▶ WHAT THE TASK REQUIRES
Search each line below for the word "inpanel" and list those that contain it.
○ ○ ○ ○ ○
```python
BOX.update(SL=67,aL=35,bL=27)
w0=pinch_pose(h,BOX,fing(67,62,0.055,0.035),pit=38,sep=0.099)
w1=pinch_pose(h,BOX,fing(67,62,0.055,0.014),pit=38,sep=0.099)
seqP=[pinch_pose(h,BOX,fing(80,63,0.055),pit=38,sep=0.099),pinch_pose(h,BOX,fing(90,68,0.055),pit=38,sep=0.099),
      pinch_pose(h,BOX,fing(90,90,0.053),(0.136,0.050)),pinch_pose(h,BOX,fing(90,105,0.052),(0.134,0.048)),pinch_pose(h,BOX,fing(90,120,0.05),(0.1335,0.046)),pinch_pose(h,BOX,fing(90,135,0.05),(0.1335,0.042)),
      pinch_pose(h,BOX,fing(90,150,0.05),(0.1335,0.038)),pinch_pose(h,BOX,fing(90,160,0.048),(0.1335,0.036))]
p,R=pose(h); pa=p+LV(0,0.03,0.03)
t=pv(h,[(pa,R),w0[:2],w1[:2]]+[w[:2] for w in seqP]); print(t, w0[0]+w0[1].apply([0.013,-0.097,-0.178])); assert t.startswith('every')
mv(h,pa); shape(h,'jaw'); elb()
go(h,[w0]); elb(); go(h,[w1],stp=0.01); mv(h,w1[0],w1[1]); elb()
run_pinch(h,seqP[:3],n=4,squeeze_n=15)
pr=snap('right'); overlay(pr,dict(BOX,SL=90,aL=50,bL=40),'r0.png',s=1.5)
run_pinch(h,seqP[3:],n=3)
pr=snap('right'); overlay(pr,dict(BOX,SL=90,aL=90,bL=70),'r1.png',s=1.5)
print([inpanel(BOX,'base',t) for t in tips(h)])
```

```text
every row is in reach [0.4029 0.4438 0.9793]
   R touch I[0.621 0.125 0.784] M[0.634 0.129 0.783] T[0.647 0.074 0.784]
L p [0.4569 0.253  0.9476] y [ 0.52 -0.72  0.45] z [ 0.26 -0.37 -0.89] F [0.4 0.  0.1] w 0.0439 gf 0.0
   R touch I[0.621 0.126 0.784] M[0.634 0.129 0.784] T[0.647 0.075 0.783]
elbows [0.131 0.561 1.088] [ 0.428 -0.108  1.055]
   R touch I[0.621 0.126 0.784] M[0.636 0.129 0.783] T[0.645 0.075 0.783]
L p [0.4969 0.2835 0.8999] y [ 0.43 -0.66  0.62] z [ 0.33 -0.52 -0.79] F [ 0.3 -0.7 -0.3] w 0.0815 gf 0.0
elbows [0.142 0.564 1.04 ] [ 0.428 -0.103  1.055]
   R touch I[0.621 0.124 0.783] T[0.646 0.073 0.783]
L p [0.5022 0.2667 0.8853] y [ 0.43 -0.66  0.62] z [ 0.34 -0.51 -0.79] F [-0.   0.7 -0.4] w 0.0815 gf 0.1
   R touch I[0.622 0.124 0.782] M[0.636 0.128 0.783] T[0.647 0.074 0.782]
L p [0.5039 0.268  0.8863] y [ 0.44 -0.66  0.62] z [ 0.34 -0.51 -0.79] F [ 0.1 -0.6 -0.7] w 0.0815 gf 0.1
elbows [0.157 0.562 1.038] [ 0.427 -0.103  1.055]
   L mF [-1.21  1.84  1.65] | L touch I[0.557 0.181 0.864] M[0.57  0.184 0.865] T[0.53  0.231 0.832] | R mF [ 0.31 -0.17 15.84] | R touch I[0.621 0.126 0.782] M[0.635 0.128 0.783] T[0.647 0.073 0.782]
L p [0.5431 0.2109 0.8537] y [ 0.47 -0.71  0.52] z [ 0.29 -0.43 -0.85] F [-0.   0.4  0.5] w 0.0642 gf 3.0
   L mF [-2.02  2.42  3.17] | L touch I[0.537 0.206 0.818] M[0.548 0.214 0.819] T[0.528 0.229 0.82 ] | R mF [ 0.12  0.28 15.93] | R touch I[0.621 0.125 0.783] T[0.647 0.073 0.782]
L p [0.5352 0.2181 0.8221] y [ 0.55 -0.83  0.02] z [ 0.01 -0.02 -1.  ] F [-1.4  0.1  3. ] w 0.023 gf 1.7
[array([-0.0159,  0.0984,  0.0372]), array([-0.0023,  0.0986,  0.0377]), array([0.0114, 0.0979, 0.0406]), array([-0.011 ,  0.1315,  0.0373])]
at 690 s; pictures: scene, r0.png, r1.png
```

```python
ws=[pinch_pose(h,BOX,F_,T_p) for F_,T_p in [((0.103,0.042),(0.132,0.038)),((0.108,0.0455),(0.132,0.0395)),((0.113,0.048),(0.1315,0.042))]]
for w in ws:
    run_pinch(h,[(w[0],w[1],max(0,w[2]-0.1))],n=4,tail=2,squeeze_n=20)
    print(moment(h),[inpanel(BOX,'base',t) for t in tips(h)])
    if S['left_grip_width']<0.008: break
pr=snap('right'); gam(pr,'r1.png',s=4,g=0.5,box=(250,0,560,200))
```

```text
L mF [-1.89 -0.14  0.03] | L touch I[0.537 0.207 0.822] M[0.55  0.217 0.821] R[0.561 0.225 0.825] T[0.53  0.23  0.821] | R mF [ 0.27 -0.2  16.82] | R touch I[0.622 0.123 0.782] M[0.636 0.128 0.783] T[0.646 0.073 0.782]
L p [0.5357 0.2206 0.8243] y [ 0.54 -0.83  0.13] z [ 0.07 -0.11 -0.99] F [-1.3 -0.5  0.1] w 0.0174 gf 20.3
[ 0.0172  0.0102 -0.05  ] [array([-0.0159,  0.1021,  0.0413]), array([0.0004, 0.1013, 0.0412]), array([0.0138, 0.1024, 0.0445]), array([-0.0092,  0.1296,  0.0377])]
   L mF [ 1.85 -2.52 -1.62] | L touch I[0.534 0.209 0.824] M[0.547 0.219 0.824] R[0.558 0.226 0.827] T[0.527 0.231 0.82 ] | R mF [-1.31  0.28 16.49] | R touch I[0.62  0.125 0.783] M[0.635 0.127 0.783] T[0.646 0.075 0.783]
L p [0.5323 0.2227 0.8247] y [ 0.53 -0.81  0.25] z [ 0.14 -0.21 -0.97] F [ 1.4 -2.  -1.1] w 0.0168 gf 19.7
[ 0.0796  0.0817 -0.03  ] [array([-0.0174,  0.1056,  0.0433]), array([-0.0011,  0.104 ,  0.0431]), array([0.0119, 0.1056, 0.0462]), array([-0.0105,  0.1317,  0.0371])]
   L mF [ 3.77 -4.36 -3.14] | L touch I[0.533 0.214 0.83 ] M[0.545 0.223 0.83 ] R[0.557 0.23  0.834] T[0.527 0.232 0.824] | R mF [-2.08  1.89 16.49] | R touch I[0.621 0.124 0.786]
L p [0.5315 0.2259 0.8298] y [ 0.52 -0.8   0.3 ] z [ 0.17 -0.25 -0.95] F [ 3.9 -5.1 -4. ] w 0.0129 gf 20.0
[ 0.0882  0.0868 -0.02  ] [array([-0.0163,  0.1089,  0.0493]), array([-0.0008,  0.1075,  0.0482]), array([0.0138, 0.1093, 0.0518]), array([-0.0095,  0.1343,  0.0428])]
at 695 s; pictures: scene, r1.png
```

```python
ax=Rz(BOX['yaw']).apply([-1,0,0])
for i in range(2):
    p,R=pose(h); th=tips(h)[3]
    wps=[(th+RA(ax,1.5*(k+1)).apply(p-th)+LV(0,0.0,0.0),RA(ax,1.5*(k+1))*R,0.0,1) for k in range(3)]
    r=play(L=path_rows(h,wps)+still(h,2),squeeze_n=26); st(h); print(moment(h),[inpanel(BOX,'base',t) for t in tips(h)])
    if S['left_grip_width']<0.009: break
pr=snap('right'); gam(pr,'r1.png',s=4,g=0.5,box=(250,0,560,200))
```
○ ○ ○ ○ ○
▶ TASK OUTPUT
print([inpanel(BOX,'base',t) for t in tips(h)])
    print(moment(h),[inpanel(BOX,'base',t) for t in tips(h)])
    r=play(L=path_rows(h,wps)+still(h,2),squeeze_n=26); st(h); print(moment(h),[inpanel(BOX,'base',t) for t in tips(h)])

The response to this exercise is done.